Tumeurs cutanées

Les tumeurs de la peau sont très fréquentes, il faut d’emblée distinguer les lésions bénignes qui nécessite dans la plupart des cas une surveillance dermatologique, des lésions malignes dont le traitement repose essentiellement sur la chirurgie. L’augmentation du nombre de cas de tumeurs cutané s’explique par les habitudes d’exposition au soleil, d’où la nécessité d’une bonne information sur les risques encourus et d’une prévention adaptée dès l’enfance. Nous nous arrêterons ici sur les lésions les plus couramment rencontrées.

Les Tumeurs cutanées bénignes sont nombreuses, au premier rang desquels on trouve les Naevi naevo-cellulaires ou « grain de beauté ». Ils se développent à partir d’une cellule de la peau : le mélanocyte, apparaissent dans l’enfance et régressent à partir de 50 ans. D’une manière générale, les grains de beauté doivent faire l’objet d’une surveillance régulière par un dermatologue. Du fait du risque de dégénérescence, tout grain de beauté apparu à l’âge adulte, traumatisé, présentant une modification de taille, de couleur, ou siégeant dans une zone soumise à des irritations répétées (ceinture, bretelles, plante des pieds, etc.) doit être retiré chirurgicalement et analysé.

La Kératose liée à l’âge est une lésion dite « précancéreuse », elle survient sur les peaux claires et l’exposition au soleil en est la principale cause. Elle se manifeste par l’apparition d’une ou plusieurs petites tâches recouvertes d’une corne cutanée sur les régions découvertes du corps (visage, mains, oreilles, etc.). Ces lésions dont le traitement repose sur la cryothérapie ou l’électrocoagulation doivent faire l’objet d’une surveillance rigoureuse du fait du risque de dégénérescence en tumeur maligne de la peau.

Le carcinome baso-cellulaire est la plus fréquente des tumeurs maligne (60%), il peut se présenter sous de nombreuses formes : plan, saillant, ulcéreux, tatoué, la forme cicatricielle est la plus fréquente. Le risque de survenu est étroitement lié à l’importance de l’exposition solaire, généralement après 40 ans, chez des sujets à peau claire, principalement au niveau des régions du corps exposées et non protégées. Le basocellulaire du nez représente à lui seul environ 30% des localisations. D’autres facteurs peuvent favoriser la survenue d’un carcinome baso-cellulaire :

irradiation, kératose, certaines dermatoses. Sur le plan clinique, il est facilement identifiable par la présence de petites perles translucides autour de la lésion. Son évolution est lente et toujours locale. Le traitement repose sur la cryochirurgie, la chirurgie afin d’enlever complètement la lésion et pour les forme difficiles la radiothérapie.

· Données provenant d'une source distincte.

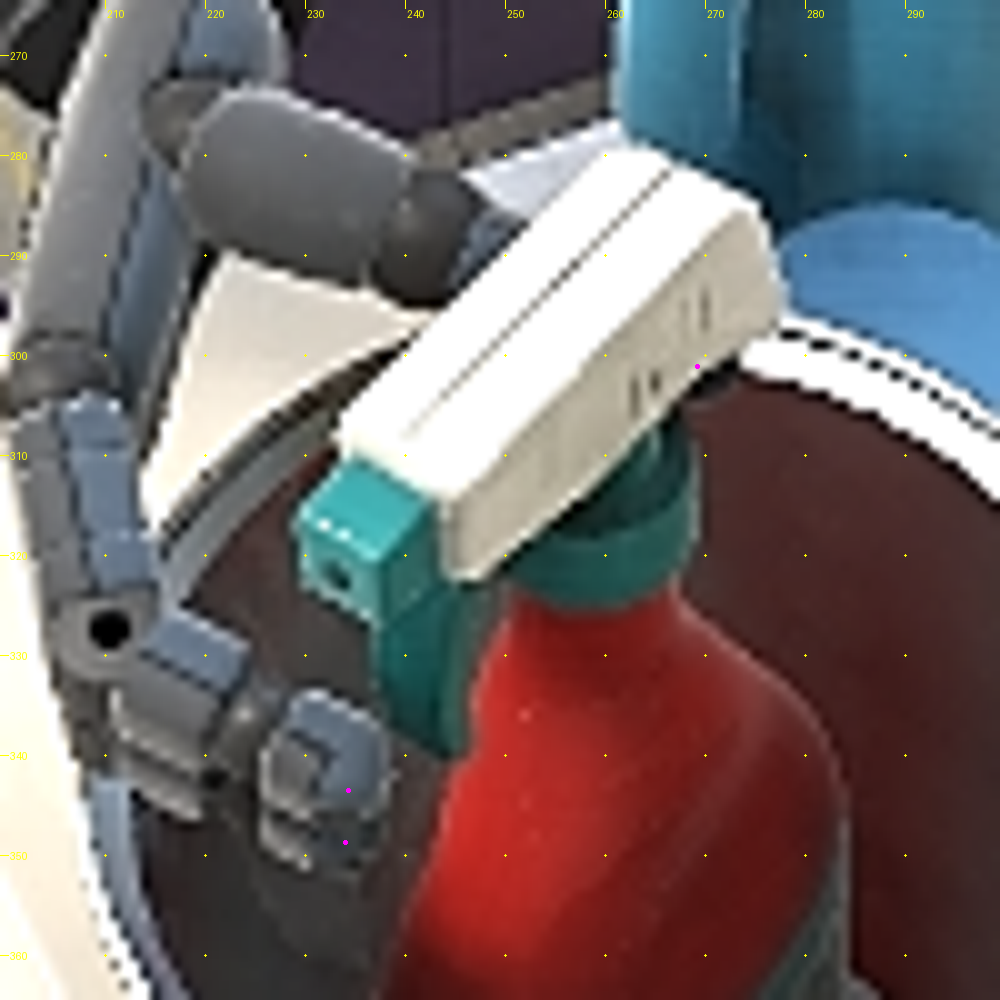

Le carcinome épidermoïde ou spino-cellulaire, est une tumeur maligne quatre fois moins fréquente que le baso-celullaire, il se distingue de ce dernier par sa vitesse d’évolution, le risque d’extension pouvant métastaser au niveau ganglionnaire en premier lieu. Le spinocelllulaire se développe à partir d’un type de cellule appelé « Kératinocyte » présent au niveau de la peau et des muqueuses. Il survient également à partir de 40 ans, principalement sur les peaux clairs au niveau des régions découvertes. La localisation au niveau de la lèvre inférieure est classique chez le sujet fumeur. Cliniquement, il apparait typiquement sous la forme d’une ulcération entourée d’un bourrelet irrégulier parfois parsemé de points blancs. Le traitement repose sur la chirurgie, qui doit emporter la tumeur en passant très à distance d’elle, retirer les ganglions éventuellement atteints, la radiothérapie peut être utile dans certains cas.

Le mélanome représente 3% des cancers cutanés et dans 30% des cas fait suite à la dégénérescence d’un naevus. Deux tiers des décès par cancer cutané sont liés à un mélanome, d’où la nécessité de contrôler régulièrement ses grains de beauté et retirer tout naevus suspect pour un examen histologique. En plus du facteur favorisant classique qu’est l’ensoleillement, les hormones jouent également un rôle dans sa survenue, d’où sa plus grande fréquence chez la femme. Il peut apparaitre sous forme d’une tache brune ou d’un petit nodule noir. Une localisation particulière qui doit être connue est le panaris mélanique. Il s’agit de l’apparition d’une tache ou d’une ligne pigmentée sous l’ongle d’un doigt ou d’un orteil. Le traitement est toujours chirurgical avec une marge de résection de 1 à 5 cm selon l’épaisseur et le siège de la lésion complété par la recherche de foyer ganglionnaires.